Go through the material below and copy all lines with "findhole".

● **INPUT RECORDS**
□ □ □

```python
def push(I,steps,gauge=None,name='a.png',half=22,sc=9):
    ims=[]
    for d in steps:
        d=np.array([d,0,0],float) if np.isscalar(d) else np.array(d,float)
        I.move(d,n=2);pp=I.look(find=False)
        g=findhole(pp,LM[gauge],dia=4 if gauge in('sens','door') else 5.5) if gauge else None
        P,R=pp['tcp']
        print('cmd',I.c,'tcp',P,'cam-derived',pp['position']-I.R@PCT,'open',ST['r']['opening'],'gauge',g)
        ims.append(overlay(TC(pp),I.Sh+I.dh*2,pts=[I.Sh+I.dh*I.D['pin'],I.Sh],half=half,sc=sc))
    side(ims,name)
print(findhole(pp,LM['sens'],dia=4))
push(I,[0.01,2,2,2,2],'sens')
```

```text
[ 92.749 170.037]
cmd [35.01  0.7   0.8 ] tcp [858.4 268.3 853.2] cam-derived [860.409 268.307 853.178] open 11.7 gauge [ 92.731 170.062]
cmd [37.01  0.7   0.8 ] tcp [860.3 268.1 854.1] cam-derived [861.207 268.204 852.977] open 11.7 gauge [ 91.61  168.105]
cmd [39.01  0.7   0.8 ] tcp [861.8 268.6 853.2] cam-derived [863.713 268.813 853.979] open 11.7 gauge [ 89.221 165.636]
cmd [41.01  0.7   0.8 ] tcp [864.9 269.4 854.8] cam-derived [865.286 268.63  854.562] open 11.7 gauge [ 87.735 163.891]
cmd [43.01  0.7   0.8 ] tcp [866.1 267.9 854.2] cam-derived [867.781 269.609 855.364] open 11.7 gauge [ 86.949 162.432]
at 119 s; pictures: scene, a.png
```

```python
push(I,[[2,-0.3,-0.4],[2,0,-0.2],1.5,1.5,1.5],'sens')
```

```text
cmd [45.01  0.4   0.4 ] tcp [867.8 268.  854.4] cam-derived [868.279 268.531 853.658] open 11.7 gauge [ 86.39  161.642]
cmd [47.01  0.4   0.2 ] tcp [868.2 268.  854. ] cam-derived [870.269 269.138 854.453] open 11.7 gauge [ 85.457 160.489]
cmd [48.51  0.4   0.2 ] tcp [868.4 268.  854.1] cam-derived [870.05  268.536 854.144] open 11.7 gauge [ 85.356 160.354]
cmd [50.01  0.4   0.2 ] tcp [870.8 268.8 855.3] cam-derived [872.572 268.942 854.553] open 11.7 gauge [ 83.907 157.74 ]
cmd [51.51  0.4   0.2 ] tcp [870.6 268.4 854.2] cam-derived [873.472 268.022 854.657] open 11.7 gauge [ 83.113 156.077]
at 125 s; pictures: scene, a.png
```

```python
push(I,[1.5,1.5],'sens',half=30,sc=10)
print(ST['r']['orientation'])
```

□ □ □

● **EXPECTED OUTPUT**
        g=findhole(pp,LM[gauge],dia=4 if gauge in('sens','door') else 5.5) if gauge else None
print(findhole(pp,LM['sens'],dia=4))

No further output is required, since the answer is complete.